There are quite a few festive things that, right at home in the depth of a northern hemisphere winter, are almost comically out of place in a southern hemisphere summery Christmas.
Take chestnuts roasting on an open fire. Or walking in a winter wonderland perhaps? Or even dashing through the snow in a one-horse open sleigh.
Or albums called Warmer in the Winter, the fourth album outing by US violinist Lindsey Stirling, quarter-finalist on America’s Got Talent 2010?
Well, maybe, but just as Aussies cling defiantly, contrary weather be damned, to a slew of festive traditions, there’s a very good chance we’ll embrace the wonder and fun of Warmer in the Winter.

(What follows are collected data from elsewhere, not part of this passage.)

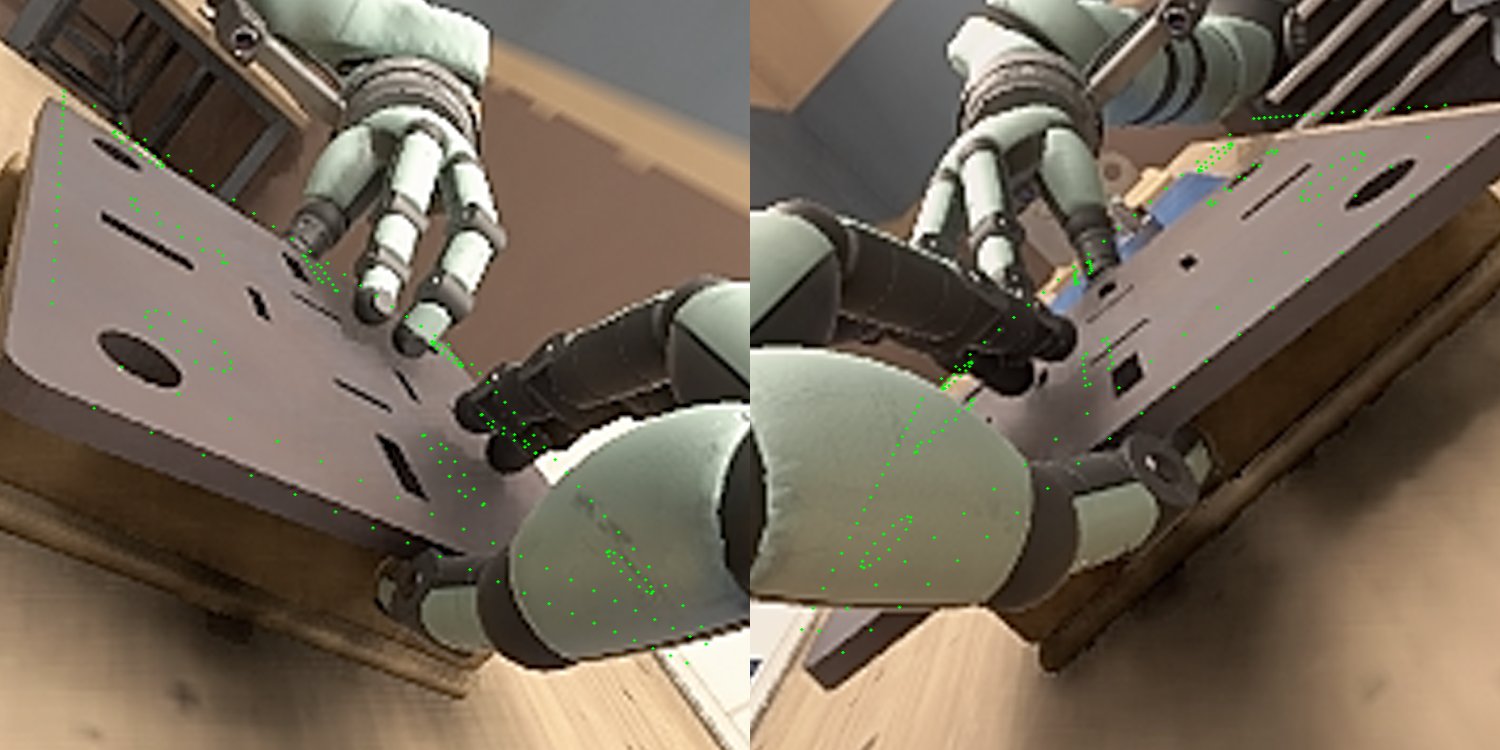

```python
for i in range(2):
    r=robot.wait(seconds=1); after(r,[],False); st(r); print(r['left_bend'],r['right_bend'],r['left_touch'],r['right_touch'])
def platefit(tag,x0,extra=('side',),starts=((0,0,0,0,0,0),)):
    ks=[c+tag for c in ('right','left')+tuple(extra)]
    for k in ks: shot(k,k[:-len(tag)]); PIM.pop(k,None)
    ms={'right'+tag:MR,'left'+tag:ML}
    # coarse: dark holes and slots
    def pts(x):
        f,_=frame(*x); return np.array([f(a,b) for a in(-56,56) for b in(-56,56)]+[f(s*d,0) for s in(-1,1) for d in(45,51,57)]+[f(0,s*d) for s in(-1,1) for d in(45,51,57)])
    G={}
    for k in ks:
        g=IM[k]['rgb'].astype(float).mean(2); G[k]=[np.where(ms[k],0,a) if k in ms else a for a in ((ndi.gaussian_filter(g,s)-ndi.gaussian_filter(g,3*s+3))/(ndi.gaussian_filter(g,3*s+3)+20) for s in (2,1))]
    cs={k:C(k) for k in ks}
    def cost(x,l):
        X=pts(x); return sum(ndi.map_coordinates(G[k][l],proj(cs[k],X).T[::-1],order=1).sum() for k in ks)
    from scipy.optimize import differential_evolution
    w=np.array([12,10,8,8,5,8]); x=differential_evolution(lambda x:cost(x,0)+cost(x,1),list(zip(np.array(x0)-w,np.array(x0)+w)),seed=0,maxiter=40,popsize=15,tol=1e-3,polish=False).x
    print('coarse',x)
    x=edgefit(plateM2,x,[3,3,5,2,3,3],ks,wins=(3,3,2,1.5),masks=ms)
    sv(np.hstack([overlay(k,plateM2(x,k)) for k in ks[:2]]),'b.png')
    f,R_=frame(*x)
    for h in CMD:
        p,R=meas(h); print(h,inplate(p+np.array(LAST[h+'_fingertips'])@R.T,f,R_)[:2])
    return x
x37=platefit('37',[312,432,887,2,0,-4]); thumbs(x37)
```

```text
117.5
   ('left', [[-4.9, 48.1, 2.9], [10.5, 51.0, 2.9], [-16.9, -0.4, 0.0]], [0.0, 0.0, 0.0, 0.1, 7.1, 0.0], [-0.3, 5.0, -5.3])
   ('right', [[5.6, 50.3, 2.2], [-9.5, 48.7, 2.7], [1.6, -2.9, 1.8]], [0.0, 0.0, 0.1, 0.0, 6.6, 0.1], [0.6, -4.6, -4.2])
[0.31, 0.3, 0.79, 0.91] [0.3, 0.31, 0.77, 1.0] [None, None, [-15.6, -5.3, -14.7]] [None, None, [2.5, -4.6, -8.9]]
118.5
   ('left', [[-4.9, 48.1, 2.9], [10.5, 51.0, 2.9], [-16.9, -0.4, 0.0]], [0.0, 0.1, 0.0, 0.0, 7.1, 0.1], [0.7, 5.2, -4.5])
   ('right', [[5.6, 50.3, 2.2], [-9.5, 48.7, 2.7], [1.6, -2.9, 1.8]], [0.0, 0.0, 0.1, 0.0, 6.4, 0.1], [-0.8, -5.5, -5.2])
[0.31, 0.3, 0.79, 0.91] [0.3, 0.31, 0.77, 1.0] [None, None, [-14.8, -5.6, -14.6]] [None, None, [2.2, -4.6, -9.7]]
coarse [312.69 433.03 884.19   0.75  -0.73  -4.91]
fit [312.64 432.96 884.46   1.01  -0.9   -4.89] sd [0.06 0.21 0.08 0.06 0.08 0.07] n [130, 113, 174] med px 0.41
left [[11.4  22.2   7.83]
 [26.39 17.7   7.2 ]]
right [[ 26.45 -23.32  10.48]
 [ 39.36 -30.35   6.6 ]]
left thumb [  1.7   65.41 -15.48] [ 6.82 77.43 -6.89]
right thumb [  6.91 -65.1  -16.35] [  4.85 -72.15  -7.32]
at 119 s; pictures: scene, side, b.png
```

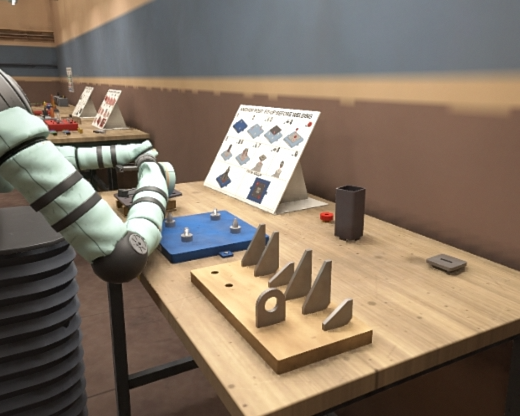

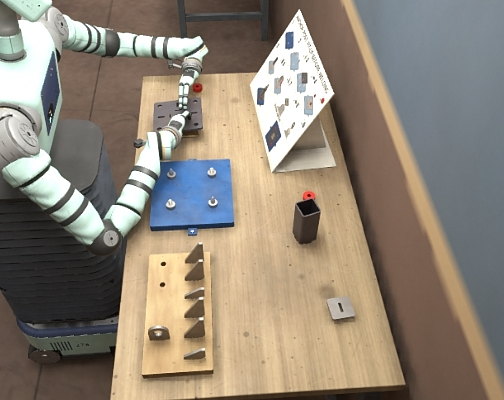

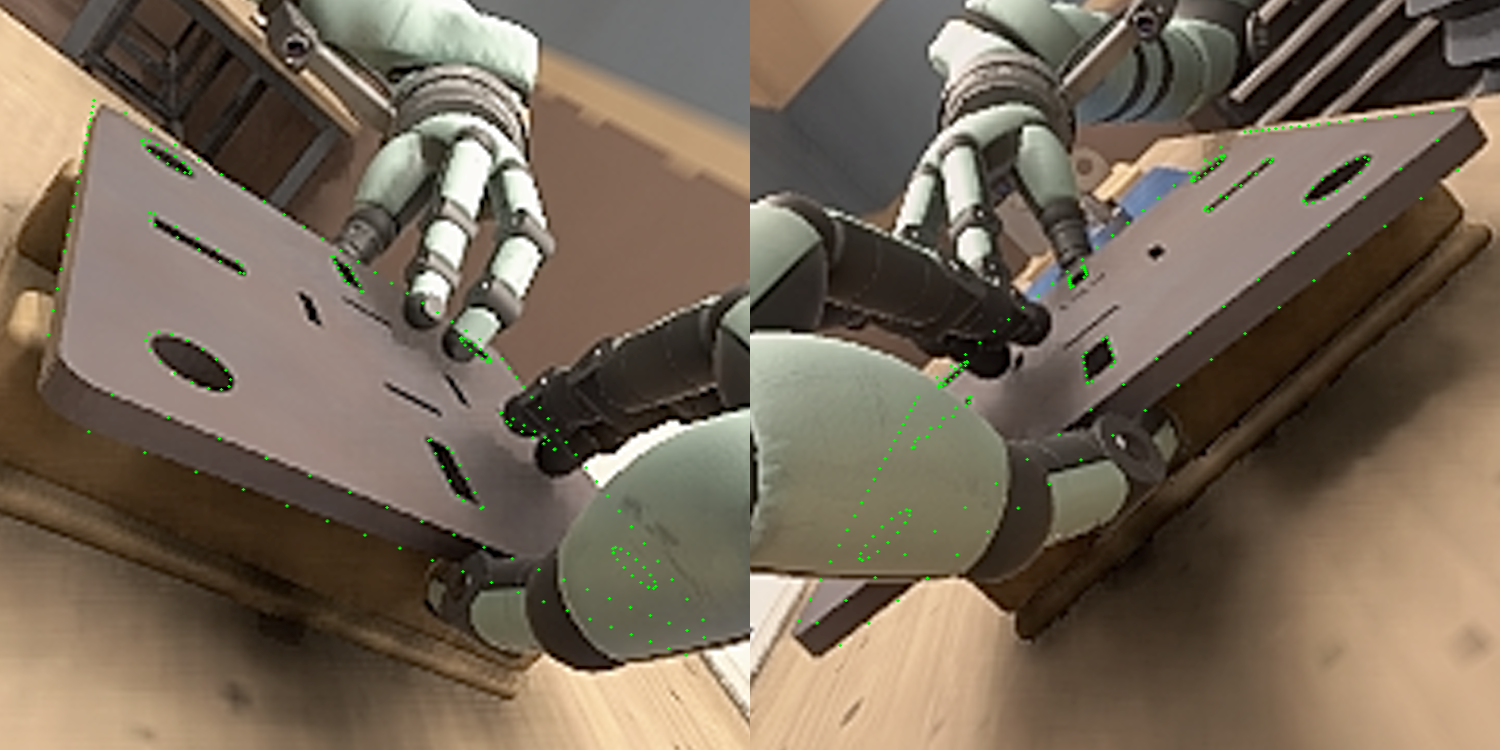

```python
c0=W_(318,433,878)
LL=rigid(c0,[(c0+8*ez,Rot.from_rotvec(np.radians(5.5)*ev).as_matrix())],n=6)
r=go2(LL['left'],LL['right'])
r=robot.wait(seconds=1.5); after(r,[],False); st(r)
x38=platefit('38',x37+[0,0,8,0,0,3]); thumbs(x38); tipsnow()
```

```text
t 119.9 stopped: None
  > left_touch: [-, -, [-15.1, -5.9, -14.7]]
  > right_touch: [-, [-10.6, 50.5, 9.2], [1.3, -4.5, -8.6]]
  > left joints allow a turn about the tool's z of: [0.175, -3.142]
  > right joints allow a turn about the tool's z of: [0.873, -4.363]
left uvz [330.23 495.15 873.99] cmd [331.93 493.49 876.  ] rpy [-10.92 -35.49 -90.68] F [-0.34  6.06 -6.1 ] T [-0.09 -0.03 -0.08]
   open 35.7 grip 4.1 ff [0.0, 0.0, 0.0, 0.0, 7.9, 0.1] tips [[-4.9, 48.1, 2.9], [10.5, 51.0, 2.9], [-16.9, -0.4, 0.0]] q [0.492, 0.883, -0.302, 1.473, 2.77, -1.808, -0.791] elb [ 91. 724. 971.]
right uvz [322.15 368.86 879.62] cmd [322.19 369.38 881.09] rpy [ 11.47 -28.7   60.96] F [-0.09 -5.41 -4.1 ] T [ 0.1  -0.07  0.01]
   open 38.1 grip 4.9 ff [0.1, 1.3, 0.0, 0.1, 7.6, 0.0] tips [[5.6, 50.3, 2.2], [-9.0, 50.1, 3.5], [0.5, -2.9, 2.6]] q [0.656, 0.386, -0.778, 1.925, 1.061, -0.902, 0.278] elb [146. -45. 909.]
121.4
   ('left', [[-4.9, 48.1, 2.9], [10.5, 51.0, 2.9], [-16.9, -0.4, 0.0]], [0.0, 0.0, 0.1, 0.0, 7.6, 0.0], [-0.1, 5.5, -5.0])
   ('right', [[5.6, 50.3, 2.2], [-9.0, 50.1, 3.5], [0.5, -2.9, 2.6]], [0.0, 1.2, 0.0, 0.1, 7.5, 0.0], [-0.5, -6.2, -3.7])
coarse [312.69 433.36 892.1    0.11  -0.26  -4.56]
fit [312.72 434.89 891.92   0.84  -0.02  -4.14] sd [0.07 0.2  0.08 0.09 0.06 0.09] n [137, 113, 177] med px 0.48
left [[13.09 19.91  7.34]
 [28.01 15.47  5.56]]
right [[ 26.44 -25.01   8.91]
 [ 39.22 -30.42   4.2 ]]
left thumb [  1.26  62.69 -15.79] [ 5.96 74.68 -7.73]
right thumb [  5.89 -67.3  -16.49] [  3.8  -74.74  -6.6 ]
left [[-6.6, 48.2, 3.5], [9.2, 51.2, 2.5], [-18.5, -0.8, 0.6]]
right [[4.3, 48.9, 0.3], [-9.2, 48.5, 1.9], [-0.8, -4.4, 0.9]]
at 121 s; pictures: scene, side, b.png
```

For a start, and in the pantheon of much-loved Christmas albums this is almost obligatory, Stirling, who combines violin playing with dance and performance artistry to dazzling effect (check out her video clips sometime), manages to bottle that esoteric, damn near indefinable quality of “Christmasness”.
Essentially something that you know when you feel it, Christmasness is that gloriously good sense that everything is warm and rosy – again in an Aussie summer incongruous but still highly sought-after nonetheless – a contentedness that suggests that for all the Trumps, racists and climate change denialists in the world, that everything is going to be all right.
That, by some miracle, despite the rancid state of geopolitics or less-than-ideal personal circumstances, it really is the most wonderful time of the year.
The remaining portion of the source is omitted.